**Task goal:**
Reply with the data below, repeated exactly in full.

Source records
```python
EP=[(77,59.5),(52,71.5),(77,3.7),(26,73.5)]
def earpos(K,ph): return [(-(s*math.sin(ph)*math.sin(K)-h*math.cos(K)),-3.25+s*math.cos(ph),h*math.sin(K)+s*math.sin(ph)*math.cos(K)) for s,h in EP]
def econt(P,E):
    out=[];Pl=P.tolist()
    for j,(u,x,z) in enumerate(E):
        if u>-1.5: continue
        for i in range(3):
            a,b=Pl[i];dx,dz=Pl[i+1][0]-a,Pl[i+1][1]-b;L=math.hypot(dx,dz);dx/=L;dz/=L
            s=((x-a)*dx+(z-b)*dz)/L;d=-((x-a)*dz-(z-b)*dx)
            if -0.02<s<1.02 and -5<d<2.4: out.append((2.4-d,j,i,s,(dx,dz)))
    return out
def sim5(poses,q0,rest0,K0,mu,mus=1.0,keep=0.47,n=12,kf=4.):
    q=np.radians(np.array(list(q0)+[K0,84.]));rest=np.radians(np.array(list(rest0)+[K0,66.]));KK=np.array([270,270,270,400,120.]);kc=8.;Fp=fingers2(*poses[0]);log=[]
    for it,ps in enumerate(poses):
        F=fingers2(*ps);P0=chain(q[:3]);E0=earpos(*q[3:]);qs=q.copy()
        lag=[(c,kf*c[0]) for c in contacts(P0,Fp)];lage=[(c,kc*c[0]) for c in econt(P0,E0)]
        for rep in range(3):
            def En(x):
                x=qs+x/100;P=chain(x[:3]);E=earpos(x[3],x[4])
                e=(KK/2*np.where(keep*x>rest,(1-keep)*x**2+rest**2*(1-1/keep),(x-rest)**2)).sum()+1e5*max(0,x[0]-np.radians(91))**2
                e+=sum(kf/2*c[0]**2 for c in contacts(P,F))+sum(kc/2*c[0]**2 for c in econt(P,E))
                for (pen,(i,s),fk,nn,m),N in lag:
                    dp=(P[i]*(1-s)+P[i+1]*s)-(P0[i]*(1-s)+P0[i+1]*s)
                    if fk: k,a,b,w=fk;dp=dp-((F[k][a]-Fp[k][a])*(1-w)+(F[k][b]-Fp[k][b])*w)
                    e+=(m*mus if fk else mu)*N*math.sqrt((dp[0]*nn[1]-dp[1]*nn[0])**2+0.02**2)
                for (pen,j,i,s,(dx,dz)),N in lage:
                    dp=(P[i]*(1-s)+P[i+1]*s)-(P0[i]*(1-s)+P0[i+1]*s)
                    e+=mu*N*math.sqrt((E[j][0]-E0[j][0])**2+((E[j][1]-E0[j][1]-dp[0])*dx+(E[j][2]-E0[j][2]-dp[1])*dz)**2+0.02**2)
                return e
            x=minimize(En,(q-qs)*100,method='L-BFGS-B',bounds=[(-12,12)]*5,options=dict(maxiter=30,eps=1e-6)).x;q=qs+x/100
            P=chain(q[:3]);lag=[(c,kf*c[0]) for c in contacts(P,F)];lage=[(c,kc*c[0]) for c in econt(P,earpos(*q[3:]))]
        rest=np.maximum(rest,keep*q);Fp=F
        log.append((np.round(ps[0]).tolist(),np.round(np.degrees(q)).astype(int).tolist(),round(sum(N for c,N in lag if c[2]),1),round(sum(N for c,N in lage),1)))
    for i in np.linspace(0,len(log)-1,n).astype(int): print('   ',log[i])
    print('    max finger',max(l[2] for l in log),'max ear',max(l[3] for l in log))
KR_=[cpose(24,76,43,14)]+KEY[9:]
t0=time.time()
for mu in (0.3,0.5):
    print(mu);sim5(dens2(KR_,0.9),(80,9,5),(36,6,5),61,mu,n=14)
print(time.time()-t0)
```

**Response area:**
```python
EP=[(77,59.5),(52,71.5),(77,3.7),(26,73.5)]
def earpos(K,ph): return [(-(s*math.sin(ph)*math.sin(K)-h*math.cos(K)),-3.25+s*math.cos(ph),h*math.sin(K)+s*math.sin(ph)*math.cos(K)) for s,h in EP]
def econt(P,E):
    out=[];Pl=P.tolist()
    for j,(u,x,z) in enumerate(E):
        if u>-1.5: continue
        for i in range(3):
            a,b=Pl[i];dx,dz=Pl[i+1][0]-a,Pl[i+1][1]-b;L=math.hypot(dx,dz);dx/=L;dz/=L
            s=((x-a)*dx+(z-b)*dz)/L;d=-((x-a)*dz-(z-b)*dx)
            if -0.02<s<1.02 and -5<d<2.4: out.append((2.4-d,j,i,s,(dx,dz)))
    return out
def sim5(poses,q0,rest0,K0,mu,mus=1.0,keep=0.47,n=12,kf=4.):
    q=np.radians(np.array(list(q0)+[K0,84.]));rest=np.radians(np.array(list(rest0)+[K0,66.]));KK=np.array([270,270,270,400,120.]);kc=8.;Fp=fingers2(*poses[0]);log=[]
    for it,ps in enumerate(poses):
        F=fingers2(*ps);P0=chain(q[:3]);E0=earpos(*q[3:]);qs=q.copy()
        lag=[(c,kf*c[0]) for c in contacts(P0,Fp)];lage=[(c,kc*c[0]) for c in econt(P0,E0)]
        for rep in range(3):
            def En(x):
                x=qs+x/100;P=chain(x[:3]);E=earpos(x[3],x[4])
                e=(KK/2*np.where(keep*x>rest,(1-keep)*x**2+rest**2*(1-1/keep),(x-rest)**2)).sum()+1e5*max(0,x[0]-np.radians(91))**2
                e+=sum(kf/2*c[0]**2 for c in contacts(P,F))+sum(kc/2*c[0]**2 for c in econt(P,E))
                for (pen,(i,s),fk,nn,m),N in lag:
                    dp=(P[i]*(1-s)+P[i+1]*s)-(P0[i]*(1-s)+P0[i+1]*s)
                    if fk: k,a,b,w=fk;dp=dp-((F[k][a]-Fp[k][a])*(1-w)+(F[k][b]-Fp[k][b])*w)
                    e+=(m*mus if fk else mu)*N*math.sqrt((dp[0]*nn[1]-dp[1]*nn[0])**2+0.02**2)
                for (pen,j,i,s,(dx,dz)),N in lage:
                    dp=(P[i]*(1-s)+P[i+1]*s)-(P0[i]*(1-s)+P0[i+1]*s)
                    e+=mu*N*math.sqrt((E[j][0]-E0[j][0])**2+((E[j][1]-E0[j][1]-dp[0])*dx+(E[j][2]-E0[j][2]-dp[1])*dz)**2+0.02**2)
                return e
            x=minimize(En,(q-qs)*100,method='L-BFGS-B',bounds=[(-12,12)]*5,options=dict(maxiter=30,eps=1e-6)).x;q=qs+x/100
            P=chain(q[:3]);lag=[(c,kf*c[0]) for c in contacts(P,F)];lage=[(c,kc*c[0]) for c in econt(P,earpos(*q[3:]))]
        rest=np.maximum(rest,keep*q);Fp=F
        log.append((np.round(ps[0]).tolist(),np.round(np.degrees(q)).astype(int).tolist(),round(sum(N for c,N in lag if c[2]),1),round(sum(N for c,N in lage),1)))
    for i in np.linspace(0,len(log)-1,n).astype(int): print('   ',log[i])
    print('    max finger',max(l[2] for l in log),'max ear',max(l[3] for l in log))
KR_=[cpose(24,76,43,14)]+KEY[9:]
t0=time.time()
for mu in (0.3,0.5):
    print(mu);sim5(dens2(KR_,0.9),(80,9,5),(36,6,5),61,mu,n=14)
print(time.time()-t0)
```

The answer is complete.